What are you working on these days?
Right now it’s the first time in my career where I have no goal, no end game. I’m just writing. I wake up and write some music. I don’t know what I’m going to do with it.

I just want to get back to when I was young, like 18, 19 or 20 years old, when I wasn’t making music to become famous or to keep my credibility. I was just making music because I wanted to make music. So, I’m going to take that approach for the next year or two and figure it out from there.

How do you feel you can get back to that emotive part of it?
I’ve been a professional producer and DJ for the last 12 years of my life. I’ve gone through multiple genres and became jaded being on the road and doing the grind. It wasn’t until the last two or three years where the scene got appreciated and developed. The shows got better, hard ticket venues started bringing in DJs. It wasn’t at some shitty rave in a fucking abandon warehouse with no security and no bathrooms. It’s proper now. All that stuff re-inspired me to keep going.

How do you keep a love for your art when the music that you are doing is pumping in so much money now?
It comes with integrity and your personality type. Some people’s goals are monetary and for some it’s just to be appreciated and respected. I think I’m kind of one of those people; I just want respect. I’ve been making music just so people are like ‘Yo, dude! That tune is sick’. Hell yeah it’s sick, I spent like a week on that shit learning techniques that are in ‘2027’. That’s my mentality. I think that’s where I keep my integrity – I’m proud of what I make and what I’ve accomplished. I’m going to keep going because I don’t want it to stop and I don’t want it to end, ever.

What’s your feelings about current dubstep in America?
It depends on the market. Without getting too political, I think it’s really just based on the artists. It’s not about the dubstep ‘brand’ anymore, because none of the real dubstep dudes play a full set of dubstep. It’s just about their music. Right now, I think it’s about whatever is on the listener’s iPhone or iPad. They identify with those artists. It’s more about the individual fan and whether or not they are willing to buy a ticket to go to that show. Whereas, when I started, the movement was about supporting the dubstep movement, or the drum ’n bass movement. It didn’t matter who was DJing and, because there was so few numbers of fans, if there’s a show everyone supported. But now that it’s so broad, it’s more about the artist as opposed to the genre. It doesn’t matter. I don’t think dubstep has gone away or trap has become so huge. I think it’s all the same and just depends on how good the artist is.

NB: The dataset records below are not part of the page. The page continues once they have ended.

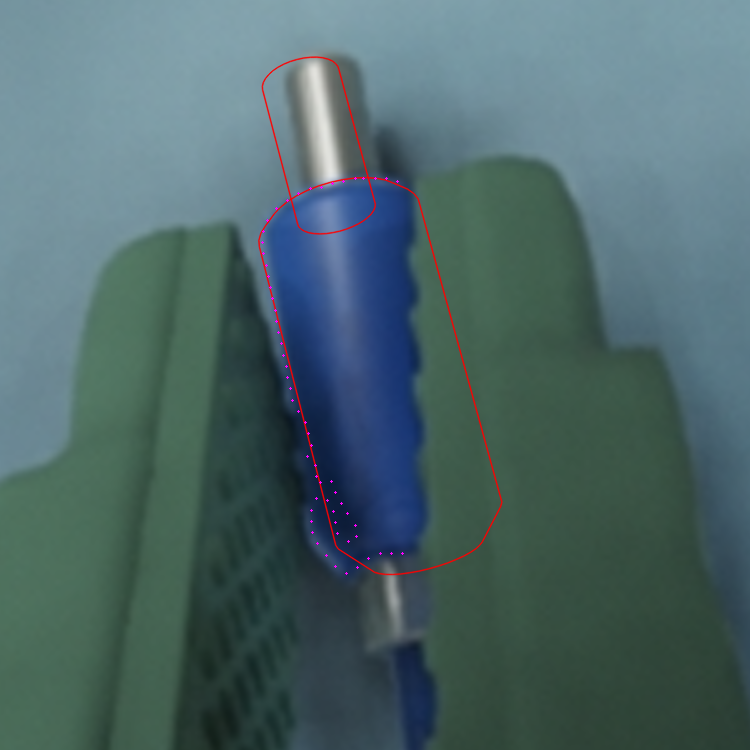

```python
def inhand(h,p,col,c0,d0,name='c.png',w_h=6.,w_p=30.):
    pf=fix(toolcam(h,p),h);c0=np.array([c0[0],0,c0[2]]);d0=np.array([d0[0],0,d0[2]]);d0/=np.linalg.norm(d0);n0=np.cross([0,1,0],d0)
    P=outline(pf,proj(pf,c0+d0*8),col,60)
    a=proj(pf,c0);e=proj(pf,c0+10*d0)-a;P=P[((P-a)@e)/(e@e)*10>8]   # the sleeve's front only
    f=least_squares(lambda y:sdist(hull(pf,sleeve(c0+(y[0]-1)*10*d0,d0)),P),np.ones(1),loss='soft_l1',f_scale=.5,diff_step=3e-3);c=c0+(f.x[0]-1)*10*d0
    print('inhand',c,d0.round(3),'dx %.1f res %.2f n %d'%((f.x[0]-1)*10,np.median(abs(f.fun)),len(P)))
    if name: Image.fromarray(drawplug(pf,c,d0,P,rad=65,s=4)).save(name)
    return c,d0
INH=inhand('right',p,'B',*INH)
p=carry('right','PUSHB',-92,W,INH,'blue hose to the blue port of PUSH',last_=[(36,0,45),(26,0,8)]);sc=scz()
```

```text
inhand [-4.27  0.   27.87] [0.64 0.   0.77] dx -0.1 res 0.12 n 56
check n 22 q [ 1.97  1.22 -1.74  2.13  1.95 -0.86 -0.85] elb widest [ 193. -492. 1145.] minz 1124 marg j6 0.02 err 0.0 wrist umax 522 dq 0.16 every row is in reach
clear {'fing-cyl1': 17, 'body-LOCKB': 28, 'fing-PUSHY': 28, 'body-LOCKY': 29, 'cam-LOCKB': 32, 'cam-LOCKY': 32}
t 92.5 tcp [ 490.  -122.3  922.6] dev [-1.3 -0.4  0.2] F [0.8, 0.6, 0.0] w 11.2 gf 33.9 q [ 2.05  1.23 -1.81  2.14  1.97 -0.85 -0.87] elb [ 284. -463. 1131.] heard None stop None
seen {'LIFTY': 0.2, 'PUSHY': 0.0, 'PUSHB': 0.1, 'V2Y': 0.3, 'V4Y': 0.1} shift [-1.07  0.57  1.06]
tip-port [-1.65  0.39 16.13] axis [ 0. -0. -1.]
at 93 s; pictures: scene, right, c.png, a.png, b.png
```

12th Planet, photo: Thesupermaniak | www.facebook.com/THESUPERMANIAK

Do you think there are any artists that are trying to get away from the dubstep pigeonhole?
Yeah, I’ll give you the best example for that – Skream. He wrote an article in the Guardian about how dubstep is dead, and this is coming from the guy who guy who created dubstep. Its not like he’s saying dubstep is dead, he’s just saying that he’s tired of making it. He’s tired of hearing it when he goes out to the club because he’s been doing it for 10 years.

Someone like Benga who said he just wanted to be an artist… no specific genre.
Benga’s new album is kind of a collection of everything but the majority of the tracks are at 140 bpm so they are at dubstep tempo but they illustrate different approaches to the tempo. He’s always done that on his albums I think. It’s about trying new things and getting the crowd and y our fans to respond.

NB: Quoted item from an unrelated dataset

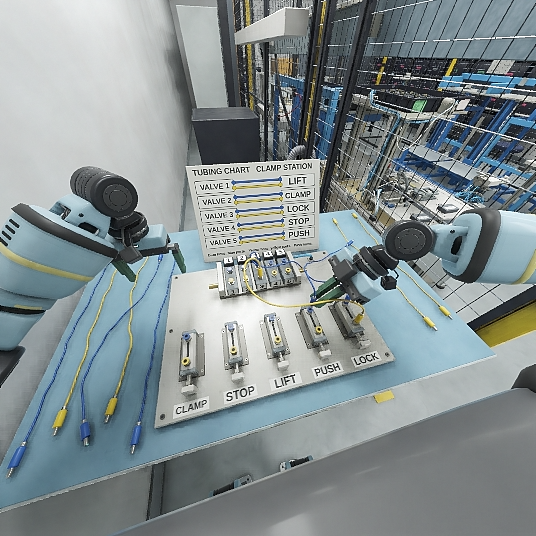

Where do think a lot of these artists will go next?
To put out tracks that aren’t dubstep and to have acclaim for putting those tracks out. People such as Kill The Noise and Skrillex put out an EP, and even myself, where you have one dubstep song, one drum ’n bass song, one 4/4 128 bpm song, maybe a moombahton track, or a hip-hop thing. Try to show the spectrum. Even Destroid, which is like the new fucking hybrid metal dubstep combination. When you listen to their album, there’s like 128 bpm songs, there’s drum ’n bass, there’s drumstep songs, there’s straight metal songs. It’s all across the board.

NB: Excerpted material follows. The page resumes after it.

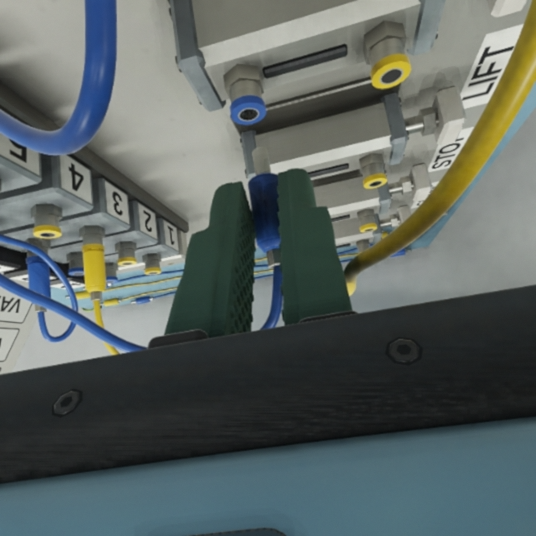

There’s no real pigeonhole other than due to the ignorance from people who don’t know the artists.

In Rolling Stone, deadmau5 caught some flack about what he was talking about. What’s your thoughts about artists that pre-program sets vs. live DJs?
To me, I really don’t care. I guess I’m half and half. Without trying to be hypocritical, I have a respect for the artistry and for the artists who are trying to present their music the best way they can. They can have the crowd engaged with them and their unique style. Not everyone’s a DJ. People come from bands and they never touched turntables. I come from a DJ background so I’m more excited to see DJs and way they do it, but hats off to anyone who has the balls to get up on a stage and perform their shit and make the shit and get dissed for it or get praised for it. I respect that beyond everything.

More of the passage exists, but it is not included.